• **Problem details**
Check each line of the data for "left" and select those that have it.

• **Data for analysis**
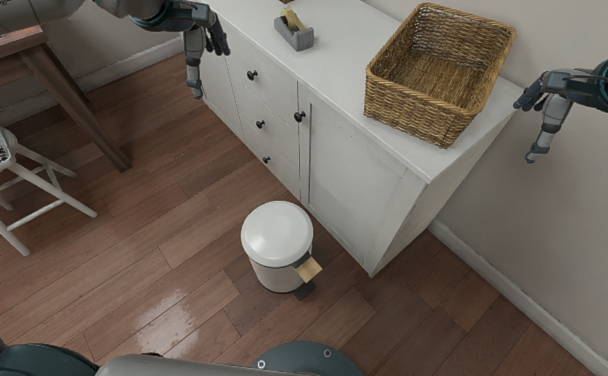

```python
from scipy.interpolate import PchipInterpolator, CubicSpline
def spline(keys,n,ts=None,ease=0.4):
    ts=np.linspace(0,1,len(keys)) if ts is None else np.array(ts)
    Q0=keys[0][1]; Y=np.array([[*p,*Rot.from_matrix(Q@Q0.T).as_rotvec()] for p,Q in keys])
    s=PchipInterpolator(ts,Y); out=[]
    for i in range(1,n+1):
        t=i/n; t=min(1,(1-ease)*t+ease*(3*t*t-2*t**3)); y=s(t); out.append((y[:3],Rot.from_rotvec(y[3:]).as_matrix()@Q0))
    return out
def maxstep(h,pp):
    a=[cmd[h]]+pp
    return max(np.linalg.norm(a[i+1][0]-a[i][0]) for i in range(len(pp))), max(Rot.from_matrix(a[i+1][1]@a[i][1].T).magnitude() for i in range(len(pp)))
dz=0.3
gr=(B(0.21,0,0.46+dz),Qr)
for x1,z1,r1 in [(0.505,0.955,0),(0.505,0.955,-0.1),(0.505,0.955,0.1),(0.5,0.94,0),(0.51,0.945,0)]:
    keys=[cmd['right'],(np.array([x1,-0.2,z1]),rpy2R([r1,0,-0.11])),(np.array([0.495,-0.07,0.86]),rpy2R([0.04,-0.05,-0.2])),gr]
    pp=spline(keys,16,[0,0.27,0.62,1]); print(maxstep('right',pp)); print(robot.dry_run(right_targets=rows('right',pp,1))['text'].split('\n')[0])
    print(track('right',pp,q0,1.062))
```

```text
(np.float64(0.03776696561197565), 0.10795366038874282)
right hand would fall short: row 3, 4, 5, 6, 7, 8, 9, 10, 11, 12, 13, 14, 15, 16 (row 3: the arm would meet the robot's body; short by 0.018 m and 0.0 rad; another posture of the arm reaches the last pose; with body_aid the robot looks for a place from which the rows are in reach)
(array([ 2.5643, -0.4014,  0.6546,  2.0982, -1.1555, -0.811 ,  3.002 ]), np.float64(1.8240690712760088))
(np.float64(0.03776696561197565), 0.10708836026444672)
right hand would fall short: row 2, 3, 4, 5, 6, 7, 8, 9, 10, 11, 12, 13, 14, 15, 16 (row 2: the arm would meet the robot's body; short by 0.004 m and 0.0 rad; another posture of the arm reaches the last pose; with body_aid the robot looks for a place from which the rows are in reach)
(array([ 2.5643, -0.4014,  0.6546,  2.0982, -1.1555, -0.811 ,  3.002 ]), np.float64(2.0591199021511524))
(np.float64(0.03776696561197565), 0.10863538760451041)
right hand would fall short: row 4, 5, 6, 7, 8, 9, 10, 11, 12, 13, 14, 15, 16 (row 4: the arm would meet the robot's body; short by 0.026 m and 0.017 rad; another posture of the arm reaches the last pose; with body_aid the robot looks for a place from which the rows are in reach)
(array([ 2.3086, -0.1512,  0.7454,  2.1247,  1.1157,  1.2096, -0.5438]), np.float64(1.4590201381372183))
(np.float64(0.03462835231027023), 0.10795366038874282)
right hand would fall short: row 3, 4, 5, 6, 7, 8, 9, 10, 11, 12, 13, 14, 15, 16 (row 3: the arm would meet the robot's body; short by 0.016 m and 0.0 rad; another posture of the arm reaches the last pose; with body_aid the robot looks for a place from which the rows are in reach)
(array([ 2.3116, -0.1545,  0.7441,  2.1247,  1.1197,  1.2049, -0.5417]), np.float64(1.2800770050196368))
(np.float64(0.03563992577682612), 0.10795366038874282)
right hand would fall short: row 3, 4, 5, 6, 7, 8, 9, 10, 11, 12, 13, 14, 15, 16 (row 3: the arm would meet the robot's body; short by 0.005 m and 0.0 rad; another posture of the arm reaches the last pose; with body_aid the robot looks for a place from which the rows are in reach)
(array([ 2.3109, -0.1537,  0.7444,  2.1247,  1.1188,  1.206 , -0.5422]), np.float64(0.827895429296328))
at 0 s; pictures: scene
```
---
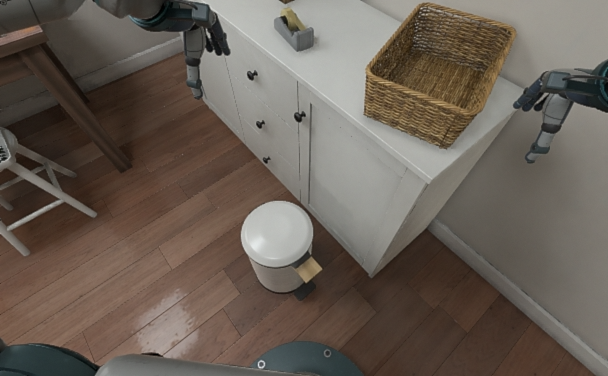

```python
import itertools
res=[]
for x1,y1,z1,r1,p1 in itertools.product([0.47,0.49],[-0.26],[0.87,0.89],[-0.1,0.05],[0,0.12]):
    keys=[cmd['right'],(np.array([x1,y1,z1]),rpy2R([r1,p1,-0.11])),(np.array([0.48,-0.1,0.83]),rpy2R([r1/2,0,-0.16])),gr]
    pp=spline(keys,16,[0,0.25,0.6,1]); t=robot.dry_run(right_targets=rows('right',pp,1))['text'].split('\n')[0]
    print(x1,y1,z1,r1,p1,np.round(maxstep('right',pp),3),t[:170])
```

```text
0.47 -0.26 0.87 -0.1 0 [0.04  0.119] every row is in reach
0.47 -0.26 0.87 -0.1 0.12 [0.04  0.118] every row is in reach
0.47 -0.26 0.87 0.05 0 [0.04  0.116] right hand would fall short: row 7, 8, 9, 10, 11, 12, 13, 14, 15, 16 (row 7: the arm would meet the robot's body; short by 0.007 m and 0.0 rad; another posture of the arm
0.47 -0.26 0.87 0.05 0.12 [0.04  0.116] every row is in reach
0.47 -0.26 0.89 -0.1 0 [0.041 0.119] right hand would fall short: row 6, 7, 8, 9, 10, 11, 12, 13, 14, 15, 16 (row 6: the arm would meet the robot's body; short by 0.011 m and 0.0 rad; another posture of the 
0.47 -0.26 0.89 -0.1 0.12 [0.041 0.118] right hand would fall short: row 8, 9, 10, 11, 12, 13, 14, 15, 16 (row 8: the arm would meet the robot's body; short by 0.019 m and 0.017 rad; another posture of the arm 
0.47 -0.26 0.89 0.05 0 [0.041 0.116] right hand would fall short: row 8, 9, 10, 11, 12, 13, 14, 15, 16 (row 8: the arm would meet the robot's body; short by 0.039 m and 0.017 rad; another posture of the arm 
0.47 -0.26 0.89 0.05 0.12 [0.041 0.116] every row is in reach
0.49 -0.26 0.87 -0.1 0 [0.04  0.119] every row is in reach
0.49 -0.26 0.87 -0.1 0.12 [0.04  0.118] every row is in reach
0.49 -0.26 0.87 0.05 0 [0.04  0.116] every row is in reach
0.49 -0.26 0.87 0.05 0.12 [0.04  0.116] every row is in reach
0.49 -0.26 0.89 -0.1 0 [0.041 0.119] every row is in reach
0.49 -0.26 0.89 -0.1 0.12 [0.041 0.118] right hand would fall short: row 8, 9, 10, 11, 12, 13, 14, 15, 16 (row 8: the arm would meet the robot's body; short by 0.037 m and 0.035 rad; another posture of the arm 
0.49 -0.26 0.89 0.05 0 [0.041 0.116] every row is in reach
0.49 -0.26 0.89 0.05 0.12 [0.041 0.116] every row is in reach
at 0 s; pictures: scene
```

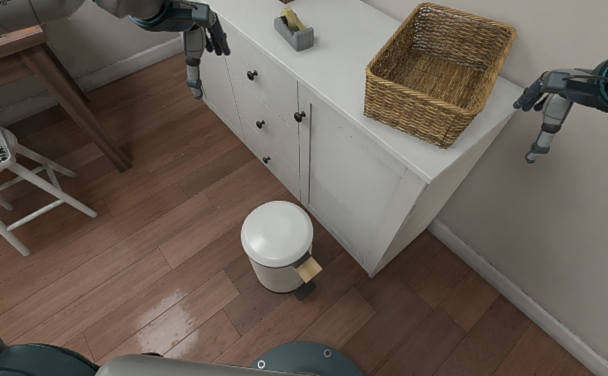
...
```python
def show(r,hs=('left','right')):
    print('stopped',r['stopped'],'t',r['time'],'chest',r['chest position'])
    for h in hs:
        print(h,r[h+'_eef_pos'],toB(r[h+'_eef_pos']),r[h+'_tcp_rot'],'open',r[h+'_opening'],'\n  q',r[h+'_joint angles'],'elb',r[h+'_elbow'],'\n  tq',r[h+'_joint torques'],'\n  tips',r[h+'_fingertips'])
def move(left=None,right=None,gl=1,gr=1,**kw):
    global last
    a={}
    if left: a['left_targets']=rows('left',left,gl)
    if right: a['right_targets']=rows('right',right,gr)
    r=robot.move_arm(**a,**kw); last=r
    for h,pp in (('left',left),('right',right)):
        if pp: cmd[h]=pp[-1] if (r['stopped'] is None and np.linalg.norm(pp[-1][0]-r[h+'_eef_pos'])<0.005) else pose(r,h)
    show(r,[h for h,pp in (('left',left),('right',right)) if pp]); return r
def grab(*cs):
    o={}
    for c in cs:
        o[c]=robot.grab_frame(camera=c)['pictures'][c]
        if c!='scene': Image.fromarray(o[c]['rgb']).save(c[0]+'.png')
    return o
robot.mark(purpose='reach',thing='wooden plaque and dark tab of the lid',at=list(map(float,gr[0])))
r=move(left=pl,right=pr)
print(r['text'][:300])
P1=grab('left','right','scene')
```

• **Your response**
def show(r,hs=('left','right')):
def move(left=None,right=None,gl=1,gr=1,**kw):
    if left: a['left_targets']=rows('left',left,gl)
    for h,pp in (('left',left),('right',right)):
    show(r,[h for h,pp in (('left',left),('right',right)) if pp]); return r
r=move(left=pl,right=pr)
P1=grab('left','right','scene')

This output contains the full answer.